But really, it’s about something deeper: rebase is a first-class operation in memory, and not a serious of patch applications via the file system. They’re therefore lightning quick, and will always succeed, which is nice. If you get partway through resolving a conflict and want to change to something else for some reason, that’s possible and simple.
Typically for me, "later" means "immediately after the rebase command has finished", which is very similar to git's "while the rebase command is running", but has some subtle and important differences.

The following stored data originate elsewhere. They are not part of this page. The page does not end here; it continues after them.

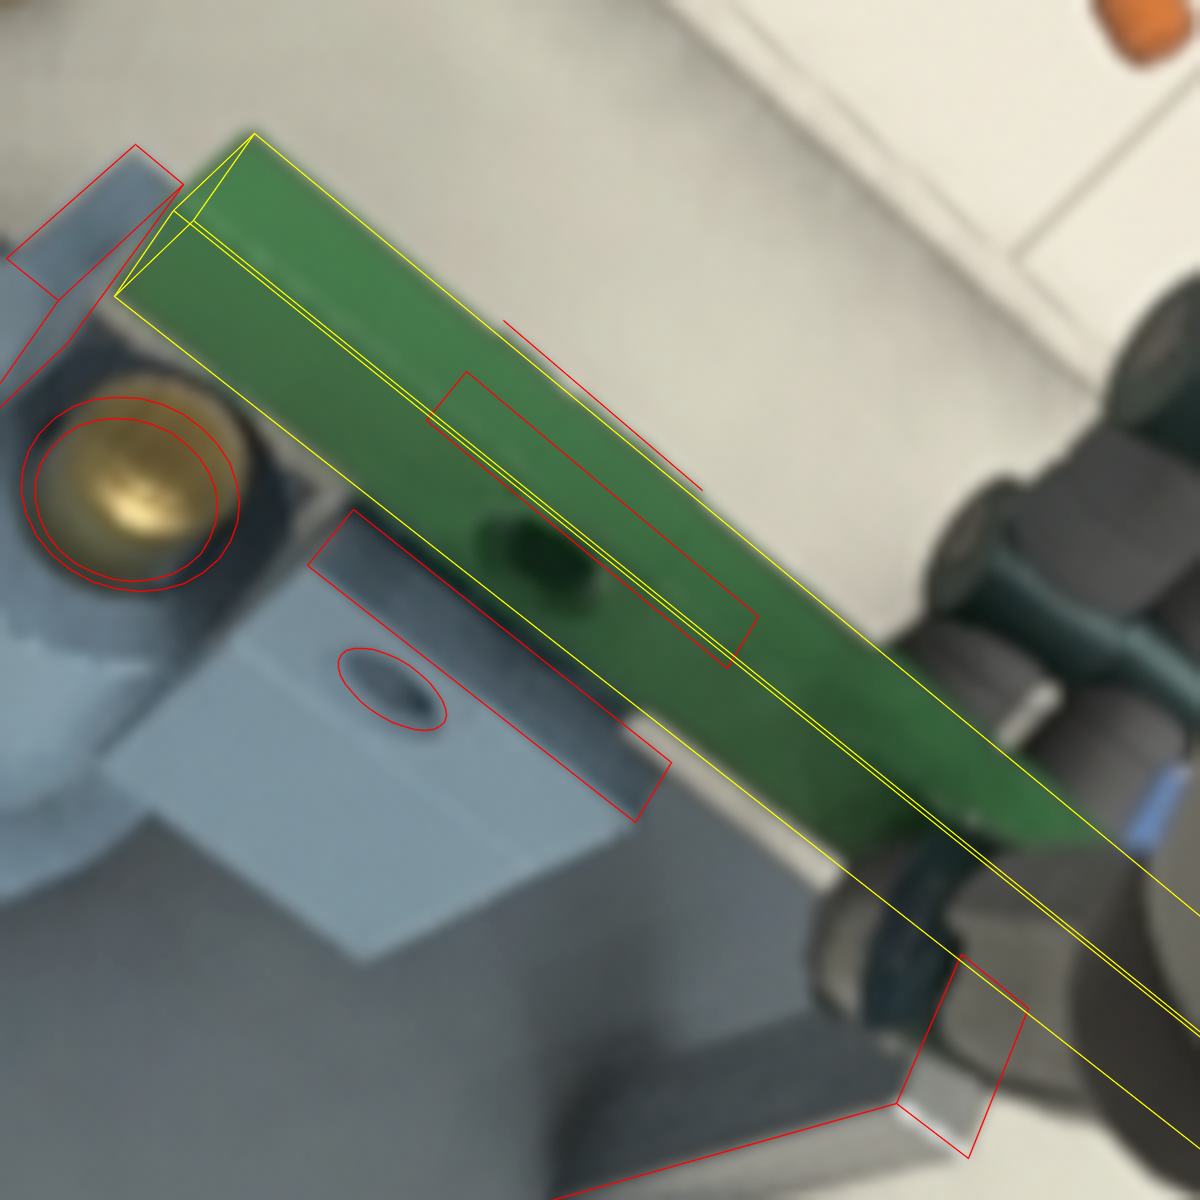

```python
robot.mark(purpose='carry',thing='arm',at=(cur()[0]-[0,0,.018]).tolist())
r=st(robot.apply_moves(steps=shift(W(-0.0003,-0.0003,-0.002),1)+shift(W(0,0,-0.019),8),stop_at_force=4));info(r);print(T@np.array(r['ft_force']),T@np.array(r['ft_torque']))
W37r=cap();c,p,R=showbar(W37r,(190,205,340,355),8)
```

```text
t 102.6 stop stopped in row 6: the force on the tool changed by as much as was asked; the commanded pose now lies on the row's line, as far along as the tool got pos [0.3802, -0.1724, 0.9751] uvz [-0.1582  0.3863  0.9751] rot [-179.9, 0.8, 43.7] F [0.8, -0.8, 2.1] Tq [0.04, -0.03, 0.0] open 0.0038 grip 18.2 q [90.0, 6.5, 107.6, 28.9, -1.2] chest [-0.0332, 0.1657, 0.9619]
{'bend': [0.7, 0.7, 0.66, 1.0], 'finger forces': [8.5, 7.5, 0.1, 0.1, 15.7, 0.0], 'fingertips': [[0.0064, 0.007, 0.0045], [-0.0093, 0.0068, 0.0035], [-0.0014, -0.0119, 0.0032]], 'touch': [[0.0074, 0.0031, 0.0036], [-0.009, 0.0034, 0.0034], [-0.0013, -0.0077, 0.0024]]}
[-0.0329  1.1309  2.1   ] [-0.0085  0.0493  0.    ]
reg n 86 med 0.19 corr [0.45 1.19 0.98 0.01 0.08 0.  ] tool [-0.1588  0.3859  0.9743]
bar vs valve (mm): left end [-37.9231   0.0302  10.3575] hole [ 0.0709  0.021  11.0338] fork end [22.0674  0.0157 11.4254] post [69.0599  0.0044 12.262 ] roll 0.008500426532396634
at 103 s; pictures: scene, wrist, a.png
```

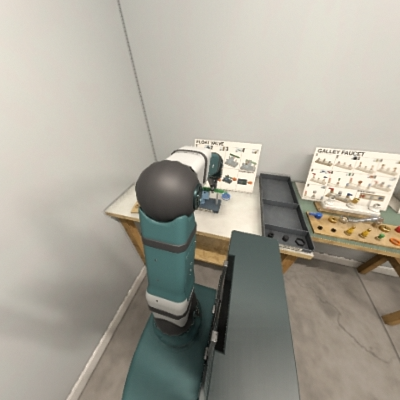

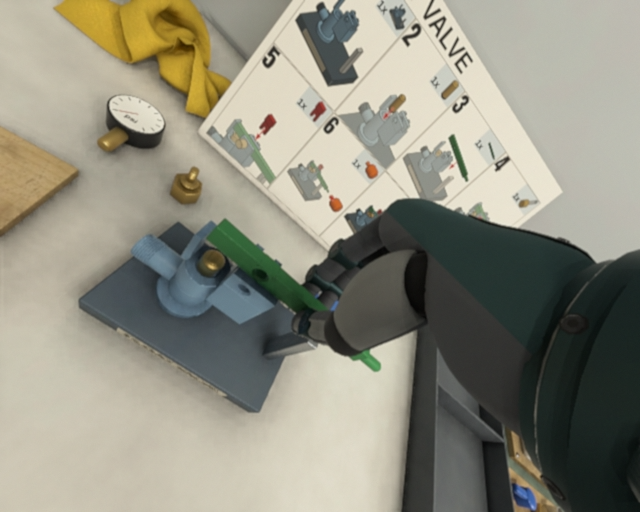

For example, because the rebase completes first, I get to see roughly what the end-state of the rebase is before I start doing the hard work of fixing conflicts. This is useful as a sanity check - sometimes the reason I'm getting a bunch of merge conflicts is because I was rebasing the wrong things in the first place and included an extra commit somewhere. Seeing the result first gives me the chance to sanity check what I'm doing.
Another thing is that my repository is never in a broken state where I can't continue doing other things. There's no way in git to stash a rebase, say because I've realised a different approach might work better or just because I urgently need to work on something different. I either need to cancel the rebase and start it again later, or keep on going until it's over. In jj, because the conflicts are automatically checked in as part of the commits, I can easily jump backwards and forwards between the work I'm doing resolving my conflicts, and anything else.
Another way of thinking about it is that git is very modal. You check out a branch and are in the "branch" mode, and then you start a rebase and are in the "rebase" mode, and then you do a bisection and are in the "bisect" mode - it's difficult to move freely between these modes, and there's certain things you can only do in some modes and can't do in others. In contrast, jj has exactly one mode: "there is a commit checked out". The different operations like rebasing all happen atomically, so you never see the halfway state. But because things like conflicts can be encoded in the commit itself, you still have all the same power that the modal approach had, just with a simpler conceptual model.
with jj, you have the option to fix half of it and come back later. you can take a look and see how bad the conflicts are if you go a certain route and compare to another option
I guess I view that as a positive rather than a negative. I'm not saying that dealing with merge conflicts is a picnic -- it isn't. I just find it difficult to believe that ignoring them and resolving them later will improve the situation in the long run.